As nossas mães não poderiam sonhar que em nome da empatia com outros grupos oprimidos, haveria quem achasse legítimo rasurar a maternidade, rebaixar-nos à classificação de “portadoras de útero” ou “pessoas gestantes”.
Os leitores de sensibilidade (existem, eu também não acreditava) têm estado a rever a matriz que nos educa e concluíram que a mulher já não deve ser protegida, defendida ou exaltada. Supostamente, a bem da igualdade.
Então assim, na geração em que ainda falta tanto fazer, vemo-nos a braços (mulheres e homens) com mais uma agressão.
Podemos enumerar as vítimas de violência doméstica, abusos de anos, escravatura, mortes violentas.
Podemos enumerar as vítimas de violência obstétrica, mulheres que muitos profissionais de saúde ainda tratam como meros portais de passagem do bebé, (um buraco), corpos serrados a meio para deixar passar outro.
Podemos enumerar as vítimas de abusos laborais, grávidas e mães que são despedidas por serem consideradas força de trabalho manca, mulheres que são escrutinadas e julgadas pela aparência, que são desconsideradas e assediadas.
Pelos vistos é preciso ter sorte, dizem.
Isso não é aqui, ouço também.
Sabem o que é o “ponto do marido”?
(É um buraco, é um buraco, é um buraco.)
Dia 8 de Março, eu faço uma pausa em silêncio pela luta das nossas bisavós, avós, mães. Mulheres, de onde todos nós viemos.

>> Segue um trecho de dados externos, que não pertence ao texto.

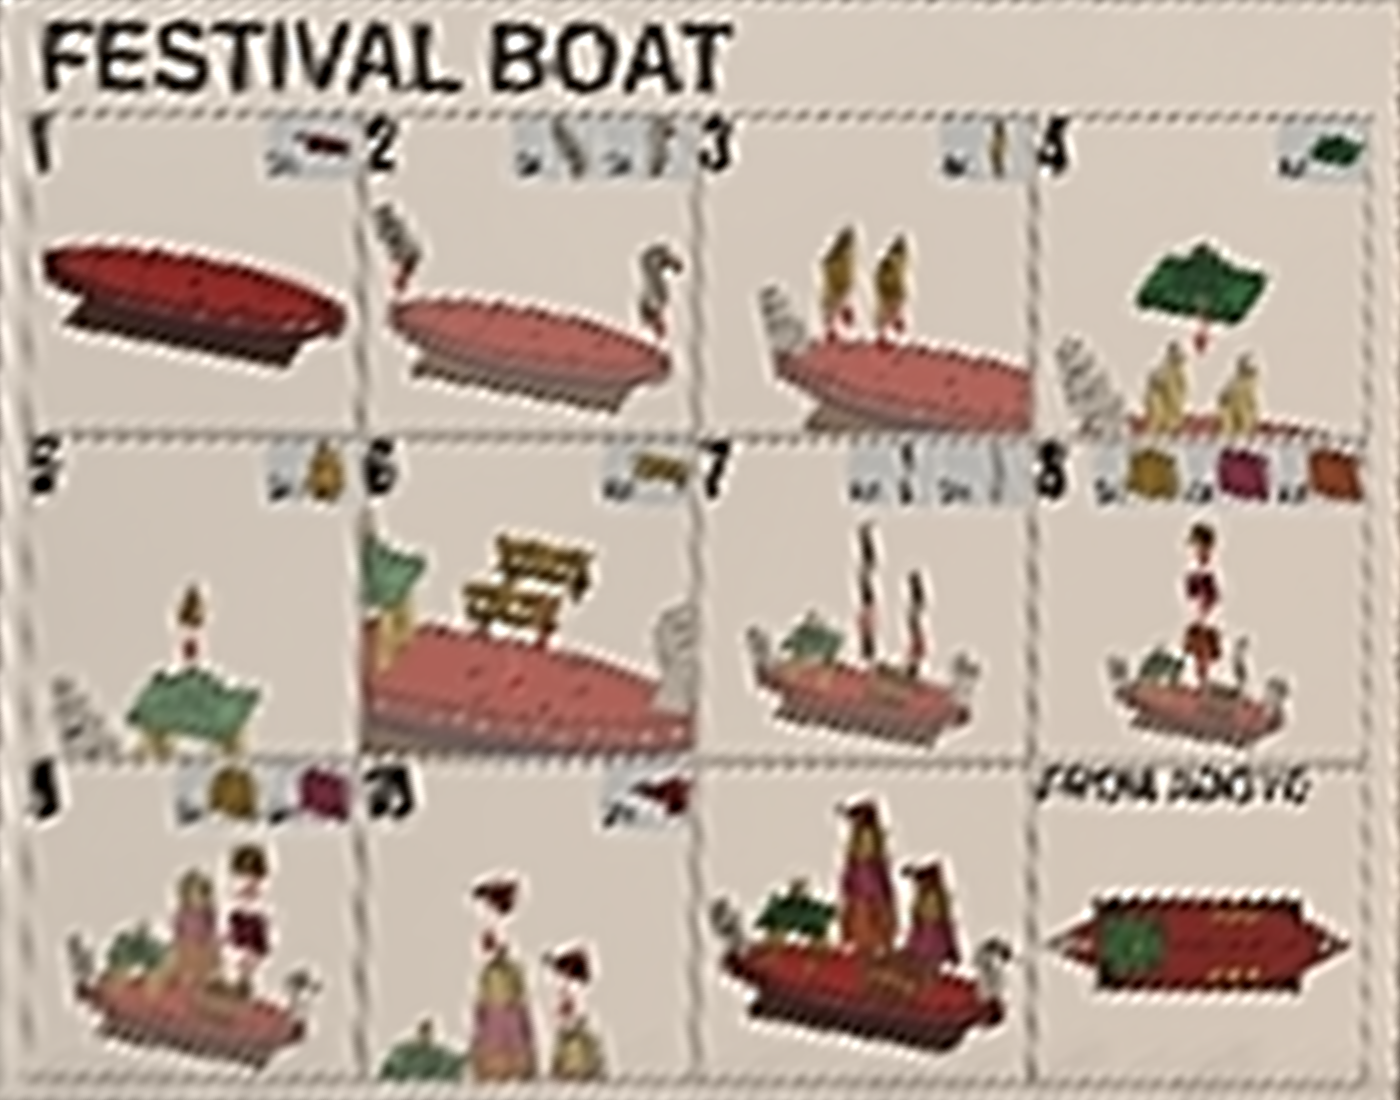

Não somos iguais não. Nem tampouco superiores ou inferiores. Somos diferentes.
Podia falar-vos de correntes feministas, evolução histórica dos diferentes grupos, diferentes lutas, tensões entre as mulheres afro americanas e as mulheres brancas nos Estados Unidos, a união de forças com os grupos LGB (houve quem lhe chamasse ameaça lavanda) e agora o aguar da definição de “mulher” pelo activismo trans.
Podia até dar-vos uma opinião bem vincada sobre isso, tenho-a na devida medida, o cinzento está lá no meio do arco-íris, mas há um novo ataque às mulheres sim. E as nossas filhas estão de novo em risco porque cometemos erros. Porque pensamos que as conquistas estavam garantidas.
Não estão.
Se derem uma flor, não escolham a rosa.
Se assinalarem o dia experimentem fazê-lo a reflectir sobre a diferença entre a mulher e o homem.
Por isso é que há um dia internacional da mulher.